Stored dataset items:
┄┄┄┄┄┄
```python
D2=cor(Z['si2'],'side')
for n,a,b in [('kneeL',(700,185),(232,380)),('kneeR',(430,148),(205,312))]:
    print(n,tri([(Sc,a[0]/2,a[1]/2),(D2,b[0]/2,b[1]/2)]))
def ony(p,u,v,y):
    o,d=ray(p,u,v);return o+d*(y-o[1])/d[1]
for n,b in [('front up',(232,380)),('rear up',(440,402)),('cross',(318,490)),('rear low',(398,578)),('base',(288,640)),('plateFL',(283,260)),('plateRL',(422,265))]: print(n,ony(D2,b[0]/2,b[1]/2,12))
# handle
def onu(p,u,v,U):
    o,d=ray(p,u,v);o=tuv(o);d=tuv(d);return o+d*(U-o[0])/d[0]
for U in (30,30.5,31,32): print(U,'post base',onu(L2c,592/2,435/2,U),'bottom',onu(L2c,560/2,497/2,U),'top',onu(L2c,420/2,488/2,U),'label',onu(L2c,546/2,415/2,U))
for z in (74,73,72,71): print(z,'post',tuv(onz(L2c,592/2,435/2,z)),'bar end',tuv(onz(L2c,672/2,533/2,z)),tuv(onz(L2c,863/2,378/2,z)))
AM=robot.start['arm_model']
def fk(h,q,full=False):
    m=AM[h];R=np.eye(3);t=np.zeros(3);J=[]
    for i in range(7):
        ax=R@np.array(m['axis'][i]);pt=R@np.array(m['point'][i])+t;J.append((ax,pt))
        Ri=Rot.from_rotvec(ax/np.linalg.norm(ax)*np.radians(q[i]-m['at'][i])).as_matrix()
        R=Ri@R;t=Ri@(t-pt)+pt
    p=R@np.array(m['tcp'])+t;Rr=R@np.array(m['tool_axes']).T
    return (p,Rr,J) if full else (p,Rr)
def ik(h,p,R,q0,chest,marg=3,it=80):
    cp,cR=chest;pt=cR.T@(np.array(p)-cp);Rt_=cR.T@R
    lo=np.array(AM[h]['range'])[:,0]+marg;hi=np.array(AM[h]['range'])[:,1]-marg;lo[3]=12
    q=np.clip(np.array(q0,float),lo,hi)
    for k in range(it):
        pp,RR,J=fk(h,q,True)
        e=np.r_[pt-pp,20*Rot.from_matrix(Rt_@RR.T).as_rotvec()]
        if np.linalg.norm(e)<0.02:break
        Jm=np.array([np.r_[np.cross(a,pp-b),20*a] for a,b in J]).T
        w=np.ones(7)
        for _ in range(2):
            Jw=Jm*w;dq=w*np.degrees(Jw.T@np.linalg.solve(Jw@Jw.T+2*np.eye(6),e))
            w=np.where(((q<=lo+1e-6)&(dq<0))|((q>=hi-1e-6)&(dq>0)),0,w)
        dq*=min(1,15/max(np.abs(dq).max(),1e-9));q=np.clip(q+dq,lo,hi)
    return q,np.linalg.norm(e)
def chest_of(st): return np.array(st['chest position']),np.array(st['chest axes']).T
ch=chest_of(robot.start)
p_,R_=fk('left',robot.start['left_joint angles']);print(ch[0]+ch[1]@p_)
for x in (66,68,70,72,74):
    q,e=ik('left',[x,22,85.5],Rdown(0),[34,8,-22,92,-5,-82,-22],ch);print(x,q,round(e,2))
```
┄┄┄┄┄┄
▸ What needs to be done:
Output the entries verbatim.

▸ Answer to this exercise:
```python
D2=cor(Z['si2'],'side')
for n,a,b in [('kneeL',(700,185),(232,380)),('kneeR',(430,148),(205,312))]:
    print(n,tri([(Sc,a[0]/2,a[1]/2),(D2,b[0]/2,b[1]/2)]))
def ony(p,u,v,y):
    o,d=ray(p,u,v);return o+d*(y-o[1])/d[1]
for n,b in [('front up',(232,380)),('rear up',(440,402)),('cross',(318,490)),('rear low',(398,578)),('base',(288,640)),('plateFL',(283,260)),('plateRL',(422,265))]: print(n,ony(D2,b[0]/2,b[1]/2,12))
# handle
def onu(p,u,v,U):
    o,d=ray(p,u,v);o=tuv(o);d=tuv(d);return o+d*(U-o[0])/d[0]
for U in (30,30.5,31,32): print(U,'post base',onu(L2c,592/2,435/2,U),'bottom',onu(L2c,560/2,497/2,U),'top',onu(L2c,420/2,488/2,U),'label',onu(L2c,546/2,415/2,U))
for z in (74,73,72,71): print(z,'post',tuv(onz(L2c,592/2,435/2,z)),'bar end',tuv(onz(L2c,672/2,533/2,z)),tuv(onz(L2c,863/2,378/2,z)))
AM=robot.start['arm_model']
def fk(h,q,full=False):
    m=AM[h];R=np.eye(3);t=np.zeros(3);J=[]
    for i in range(7):
        ax=R@np.array(m['axis'][i]);pt=R@np.array(m['point'][i])+t;J.append((ax,pt))
        Ri=Rot.from_rotvec(ax/np.linalg.norm(ax)*np.radians(q[i]-m['at'][i])).as_matrix()
        R=Ri@R;t=Ri@(t-pt)+pt
    p=R@np.array(m['tcp'])+t;Rr=R@np.array(m['tool_axes']).T
    return (p,Rr,J) if full else (p,Rr)
def ik(h,p,R,q0,chest,marg=3,it=80):
    cp,cR=chest;pt=cR.T@(np.array(p)-cp);Rt_=cR.T@R
    lo=np.array(AM[h]['range'])[:,0]+marg;hi=np.array(AM[h]['range'])[:,1]-marg;lo[3]=12
    q=np.clip(np.array(q0,float),lo,hi)
    for k in range(it):
        pp,RR,J=fk(h,q,True)
        e=np.r_[pt-pp,20*Rot.from_matrix(Rt_@RR.T).as_rotvec()]
        if np.linalg.norm(e)<0.02:break
        Jm=np.array([np.r_[np.cross(a,pp-b),20*a] for a,b in J]).T
        w=np.ones(7)
        for _ in range(2):
            Jw=Jm*w;dq=w*np.degrees(Jw.T@np.linalg.solve(Jw@Jw.T+2*np.eye(6),e))
            w=np.where(((q<=lo+1e-6)&(dq<0))|((q>=hi-1e-6)&(dq>0)),0,w)
        dq*=min(1,15/max(np.abs(dq).max(),1e-9));q=np.clip(q+dq,lo,hi)
    return q,np.linalg.norm(e)
def chest_of(st): return np.array(st['chest position']),np.array(st['chest axes']).T
ch=chest_of(robot.start)
p_,R_=fk('left',robot.start['left_joint angles']);print(ch[0]+ch[1]@p_)
for x in (66,68,70,72,74):
    q,e=ik('left',[x,22,85.5],Rdown(0),[34,8,-22,92,-5,-82,-22],ch);print(x,q,round(e,2))
```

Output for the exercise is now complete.